Identifiers
- Symbol: mir-802
- Rfam: RF00887
- miRBase family: MIPF0000353

Other data
- RNA type: microRNA
- Domain: Eukaryota;
- PDB structures: PDBe

= Mir-802 microRNA precursor family =

In molecular biology mir-802 microRNA is a short RNA molecule. MicroRNAs function to regulate the expression levels of other genes by several mechanisms.

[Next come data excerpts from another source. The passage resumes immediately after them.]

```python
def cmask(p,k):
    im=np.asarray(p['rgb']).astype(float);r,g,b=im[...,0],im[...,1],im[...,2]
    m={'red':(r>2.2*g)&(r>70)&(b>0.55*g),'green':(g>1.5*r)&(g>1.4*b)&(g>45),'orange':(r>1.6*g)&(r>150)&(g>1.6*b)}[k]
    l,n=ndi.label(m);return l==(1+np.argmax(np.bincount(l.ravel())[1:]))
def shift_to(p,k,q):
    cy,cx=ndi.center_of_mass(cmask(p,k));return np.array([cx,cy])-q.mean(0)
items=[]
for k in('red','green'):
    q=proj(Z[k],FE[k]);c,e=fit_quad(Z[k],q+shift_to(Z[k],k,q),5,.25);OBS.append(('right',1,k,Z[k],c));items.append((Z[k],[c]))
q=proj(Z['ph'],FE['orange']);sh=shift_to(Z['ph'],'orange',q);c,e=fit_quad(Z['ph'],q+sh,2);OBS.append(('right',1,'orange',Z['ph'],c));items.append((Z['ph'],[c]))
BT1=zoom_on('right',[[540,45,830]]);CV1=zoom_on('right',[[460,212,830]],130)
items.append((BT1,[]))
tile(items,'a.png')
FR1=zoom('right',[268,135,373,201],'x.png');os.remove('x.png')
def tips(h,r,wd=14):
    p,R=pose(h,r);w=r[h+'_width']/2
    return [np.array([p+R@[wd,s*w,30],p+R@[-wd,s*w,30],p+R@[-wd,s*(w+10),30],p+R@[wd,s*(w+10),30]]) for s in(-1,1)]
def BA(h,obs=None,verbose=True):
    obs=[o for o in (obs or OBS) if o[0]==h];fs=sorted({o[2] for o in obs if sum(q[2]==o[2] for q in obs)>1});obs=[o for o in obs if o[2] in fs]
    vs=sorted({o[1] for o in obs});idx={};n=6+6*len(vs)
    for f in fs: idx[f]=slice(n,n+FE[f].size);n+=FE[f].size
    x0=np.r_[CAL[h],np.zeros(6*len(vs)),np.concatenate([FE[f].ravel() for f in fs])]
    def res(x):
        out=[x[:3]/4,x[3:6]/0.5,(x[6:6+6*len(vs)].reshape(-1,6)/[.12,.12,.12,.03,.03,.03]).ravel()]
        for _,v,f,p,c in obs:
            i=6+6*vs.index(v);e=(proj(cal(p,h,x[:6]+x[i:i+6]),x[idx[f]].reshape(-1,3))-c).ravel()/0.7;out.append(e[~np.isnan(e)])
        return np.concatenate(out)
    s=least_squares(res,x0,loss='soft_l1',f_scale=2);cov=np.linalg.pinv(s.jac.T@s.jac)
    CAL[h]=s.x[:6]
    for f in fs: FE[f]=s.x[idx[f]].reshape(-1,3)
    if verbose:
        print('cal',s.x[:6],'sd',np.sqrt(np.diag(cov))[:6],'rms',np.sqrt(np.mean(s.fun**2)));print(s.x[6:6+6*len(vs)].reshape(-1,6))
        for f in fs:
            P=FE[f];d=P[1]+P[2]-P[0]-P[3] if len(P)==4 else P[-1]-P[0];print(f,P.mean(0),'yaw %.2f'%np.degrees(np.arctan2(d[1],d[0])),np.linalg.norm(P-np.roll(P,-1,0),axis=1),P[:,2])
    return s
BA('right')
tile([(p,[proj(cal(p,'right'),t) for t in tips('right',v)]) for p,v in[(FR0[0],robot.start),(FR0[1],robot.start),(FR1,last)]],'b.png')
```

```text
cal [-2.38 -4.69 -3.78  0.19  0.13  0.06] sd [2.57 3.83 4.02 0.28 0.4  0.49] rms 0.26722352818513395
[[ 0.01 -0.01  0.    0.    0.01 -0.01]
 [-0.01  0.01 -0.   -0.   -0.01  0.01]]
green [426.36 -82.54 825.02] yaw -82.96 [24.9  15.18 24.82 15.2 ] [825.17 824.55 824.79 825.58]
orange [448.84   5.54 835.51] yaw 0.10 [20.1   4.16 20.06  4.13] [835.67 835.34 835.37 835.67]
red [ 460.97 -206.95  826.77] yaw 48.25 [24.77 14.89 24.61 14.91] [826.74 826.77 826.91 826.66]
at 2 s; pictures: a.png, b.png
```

==ROMK channels and caveolin-1 suppression==
miR-802 expression in the kidney is stimulated by a high potassium intake, along with caveolin-1 expression, one of the many miR-802 protein targets. Surface expression of Renal Outer Medullary Potassium (ROMK) channels has been found to be enhanced in the plasma membrane of the distal nephron of the kidney by miR-802 expression. Caveolin-1 conversely inhibits ROMK channel activity, and expression of the two shows a clear inverse relationship. Co-expression of miR-802 with caveolin-1 blocks miR-802's upregulatory effects on ROMK channels. miR-802 thus functions to mediate the stimulatory effect of a high potassium diet on ROMK activity through suppression of caveolin-1 expression, this leading to an increased surface expression of ROMK channels.

==Human chromosome 21==
Human chromosome 21 (Hsa21) has been found to harbour over 400 different genes, with miR-802 among these. Along with miRNAs-99a, -125b-2, -155 and let-7c, miR-802 is overexpressed in brain and heart specimens of Down syndrome individuals, resulting in suppression of specific target proteins. This suppression in turn contributes towards the common phenotypic alterations observed in patients with Down syndrome.